The rest of the family are interesting less in their characters as in their thematic function. Gooper (Jack Carson) and Mae (Madeleine Sherwood) are on the surface the perfect mirror image to Brick and Maggie in terms of their upper-class nuclear family image (though their children are brats), but Big Daddy doesn't care nearly as much for their perfections as he does for Brick's inadequacies. They still have to work for his attention. Mae in particular is rather cutthroat and vicious to Maggie, scheming to have her and Brick excised from the will and the family cotton fortune -something that is also laced with some revealing commentary on what exactly this family's legacy is and the warped nature of Big Daddy's preoccupation with it. Big Mama, played by an often scandalized Judith Anderson, is caught in the middle of a power play between two daughters-in-law -ultimately forced into assertiveness.

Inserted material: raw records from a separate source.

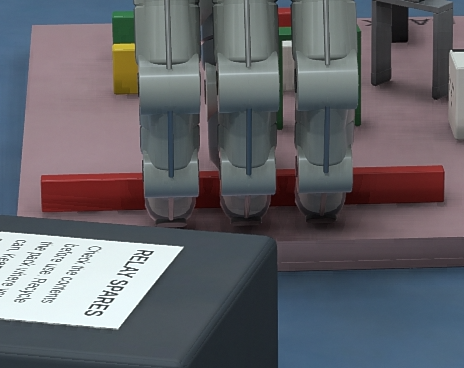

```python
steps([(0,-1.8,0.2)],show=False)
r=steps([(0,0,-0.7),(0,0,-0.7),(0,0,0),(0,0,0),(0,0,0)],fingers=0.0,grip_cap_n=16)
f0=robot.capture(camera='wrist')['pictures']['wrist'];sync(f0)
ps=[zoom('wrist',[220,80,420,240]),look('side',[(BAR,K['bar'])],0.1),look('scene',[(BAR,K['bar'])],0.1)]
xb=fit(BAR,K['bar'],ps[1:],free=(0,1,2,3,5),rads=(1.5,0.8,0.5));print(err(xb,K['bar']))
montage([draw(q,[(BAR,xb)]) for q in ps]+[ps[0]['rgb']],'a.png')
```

It is still the less interesting drama though, and the matter of Brick's potential homosexuality factoring into it is missed and leaves it rather tame and a bit too like a soap opera. The reckoning between Brick and Big Daddy carries more tangible heft and finds an equilibrium in the end that has different connotations here than in the play. Maggie's birthday present to Big Daddy is a symbolic catharsis for him -the announcement she is pregnant- much as Brick knows it is not true. And the movie ends with them readying to make it true for Big Daddy, which is equated with an implied new leaf for Brick and reconciliation for their marriage. The gay reading though makes it out as a depressing adherence to social sexual norms. And it is in fact hard not to see it in that light.
Williams's gift for drama is on full display in this movie even if some of the factors that really made the original Cat on a Hot Tin Roof work and resonate have been cut down. It is not by any means as strong as something like A Streetcar Named Desire, much as it endeavours to exist in a similar space. Its' cast and some of Brooks's direction carry the movie and make it an enjoyable watch, while those themes of homophobia manage to come across in subtextual ways that are quite interesting. And its colours and designs are very rich. It's little wonder the movie did big things for both Taylor and Newman's careers regardless of its reception with Williams himself (and despite his own reservations, Newman would team up with Brooks again four years later for another Williams adaptation, Sweet Bird of Youth). It earns at least some of its praise and notoriety, especially as a bellwether of Hollywood's evolution around sex. You just with it were merely a little more evolved.